When a person enters hospice care with Sanford Health, there is a team waiting to help them with services that include nursing, dietary, spiritual care, activities and more.
This interdisciplinary approach means caregivers get to know patients and their families on a deeper level, whether it’s in the patient’s home or at a hospice location.
And no matter what the situation is, care is tailored to each patient’s preferences. Support is also given to their family.
“A person isn’t their diagnosis. There’s a person underneath that disease process,” said Desirae Toomey, administrator for Sanford Hospice in Southeast South Dakota and Southwest Minnesota. “Care for the family is just as important as care for the individual, and it extends for 13 months after a hospice patient passes away.”

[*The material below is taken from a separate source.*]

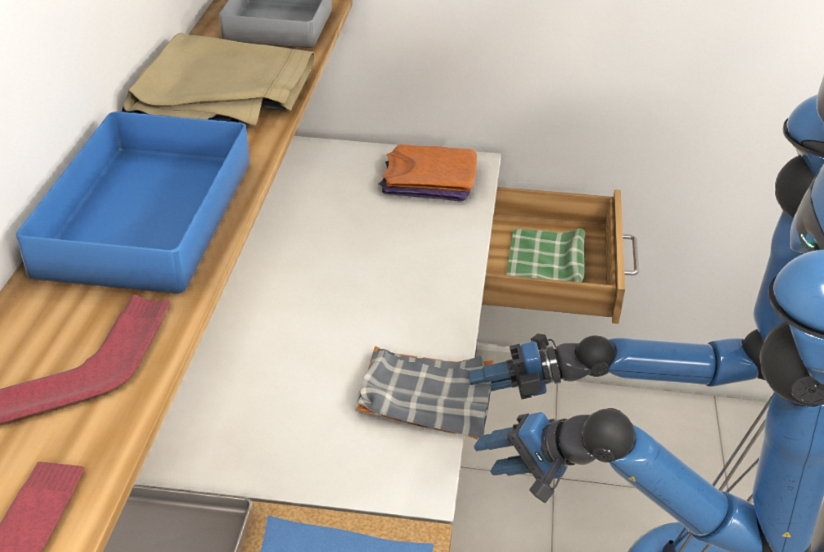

Family members receive grief support phone calls, mailings and any one-to-one support they need. They are also invited to yearly memorial services.

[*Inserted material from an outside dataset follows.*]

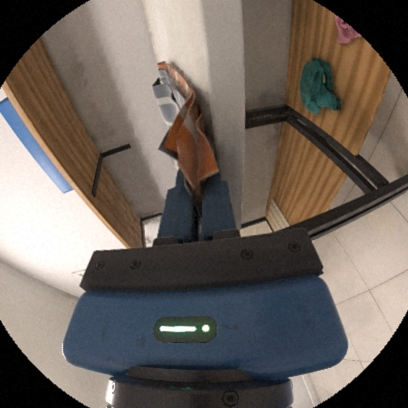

Many patients and families have told Toomey they wish they would have known about hospice sooner since it relieved so much stress. This motivates her to make sure people know the benefits of hospice care.
“I encourage people to think of hospice as a care option to stay in their own home and stay comfortable while living a good quality of life,” Toomey said.
Nursing and dietary services in hospice
Whether a hospice patient is in their own home or at a hospice location, they receive care from the nursing team for their physical well-being and symptom management.
Hospice care doesn’t use aggressive measures like tubes, diagnostics, chemotherapy, or surgical procedures, but it is highly skilled in providing palliative care via medications, equipment, wound care and exceptional nursing.
This exceptional nursing includes care coordination, handling patient priorities and managing the disease process. Each nurse focuses on providing comfort, maintaining nutrition and hydration, and assisting with functional disabilities.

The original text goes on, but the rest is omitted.